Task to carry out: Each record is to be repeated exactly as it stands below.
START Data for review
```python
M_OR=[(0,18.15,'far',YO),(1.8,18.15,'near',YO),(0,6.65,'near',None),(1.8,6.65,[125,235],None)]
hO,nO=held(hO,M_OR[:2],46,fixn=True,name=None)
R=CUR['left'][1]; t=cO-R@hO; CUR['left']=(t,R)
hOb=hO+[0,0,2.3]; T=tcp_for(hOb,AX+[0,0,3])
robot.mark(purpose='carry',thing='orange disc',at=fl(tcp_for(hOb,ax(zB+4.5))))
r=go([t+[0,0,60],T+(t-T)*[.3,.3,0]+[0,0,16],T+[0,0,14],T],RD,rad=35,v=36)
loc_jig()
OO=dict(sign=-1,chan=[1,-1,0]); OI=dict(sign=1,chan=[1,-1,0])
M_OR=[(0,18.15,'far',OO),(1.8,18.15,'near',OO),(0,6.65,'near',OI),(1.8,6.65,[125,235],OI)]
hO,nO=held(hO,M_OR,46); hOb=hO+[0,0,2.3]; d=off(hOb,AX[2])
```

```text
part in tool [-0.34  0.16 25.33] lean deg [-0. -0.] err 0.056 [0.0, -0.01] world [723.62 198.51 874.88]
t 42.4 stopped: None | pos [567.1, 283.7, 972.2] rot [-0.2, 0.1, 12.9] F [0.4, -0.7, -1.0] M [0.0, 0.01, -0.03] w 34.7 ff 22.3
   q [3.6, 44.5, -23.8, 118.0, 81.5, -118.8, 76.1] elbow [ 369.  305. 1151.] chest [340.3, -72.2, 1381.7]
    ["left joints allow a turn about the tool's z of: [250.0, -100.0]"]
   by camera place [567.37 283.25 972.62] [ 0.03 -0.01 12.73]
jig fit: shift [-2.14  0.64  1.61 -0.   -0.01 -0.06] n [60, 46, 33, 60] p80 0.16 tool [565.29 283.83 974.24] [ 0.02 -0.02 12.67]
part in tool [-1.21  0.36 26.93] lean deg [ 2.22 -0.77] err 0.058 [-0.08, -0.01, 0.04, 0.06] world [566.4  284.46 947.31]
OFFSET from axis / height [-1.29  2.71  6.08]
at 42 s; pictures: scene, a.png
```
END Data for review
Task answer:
```python
M_OR=[(0,18.15,'far',YO),(1.8,18.15,'near',YO),(0,6.65,'near',None),(1.8,6.65,[125,235],None)]
hO,nO=held(hO,M_OR[:2],46,fixn=True,name=None)
R=CUR['left'][1]; t=cO-R@hO; CUR['left']=(t,R)
hOb=hO+[0,0,2.3]; T=tcp_for(hOb,AX+[0,0,3])
robot.mark(purpose='carry',thing='orange disc',at=fl(tcp_for(hOb,ax(zB+4.5))))
r=go([t+[0,0,60],T+(t-T)*[.3,.3,0]+[0,0,16],T+[0,0,14],T],RD,rad=35,v=36)
loc_jig()
OO=dict(sign=-1,chan=[1,-1,0]); OI=dict(sign=1,chan=[1,-1,0])
M_OR=[(0,18.15,'far',OO),(1.8,18.15,'near',OO),(0,6.65,'near',OI),(1.8,6.65,[125,235],OI)]
hO,nO=held(hO,M_OR,46); hOb=hO+[0,0,2.3]; d=off(hOb,AX[2])
```

```text
part in tool [-0.34  0.16 25.33] lean deg [-0. -0.] err 0.056 [0.0, -0.01] world [723.62 198.51 874.88]
t 42.4 stopped: None | pos [567.1, 283.7, 972.2] rot [-0.2, 0.1, 12.9] F [0.4, -0.7, -1.0] M [0.0, 0.01, -0.03] w 34.7 ff 22.3
   q [3.6, 44.5, -23.8, 118.0, 81.5, -118.8, 76.1] elbow [ 369.  305. 1151.] chest [340.3, -72.2, 1381.7]
    ["left joints allow a turn about the tool's z of: [250.0, -100.0]"]
   by camera place [567.37 283.25 972.62] [ 0.03 -0.01 12.73]
jig fit: shift [-2.14  0.64  1.61 -0.   -0.01 -0.06] n [60, 46, 33, 60] p80 0.16 tool [565.29 283.83 974.24] [ 0.02 -0.02 12.67]
part in tool [-1.21  0.36 26.93] lean deg [ 2.22 -0.77] err 0.058 [-0.08, -0.01, 0.04, 0.06] world [566.4  284.46 947.31]
OFFSET from axis / height [-1.29  2.71  6.08]
at 42 s; pictures: scene, a.png
```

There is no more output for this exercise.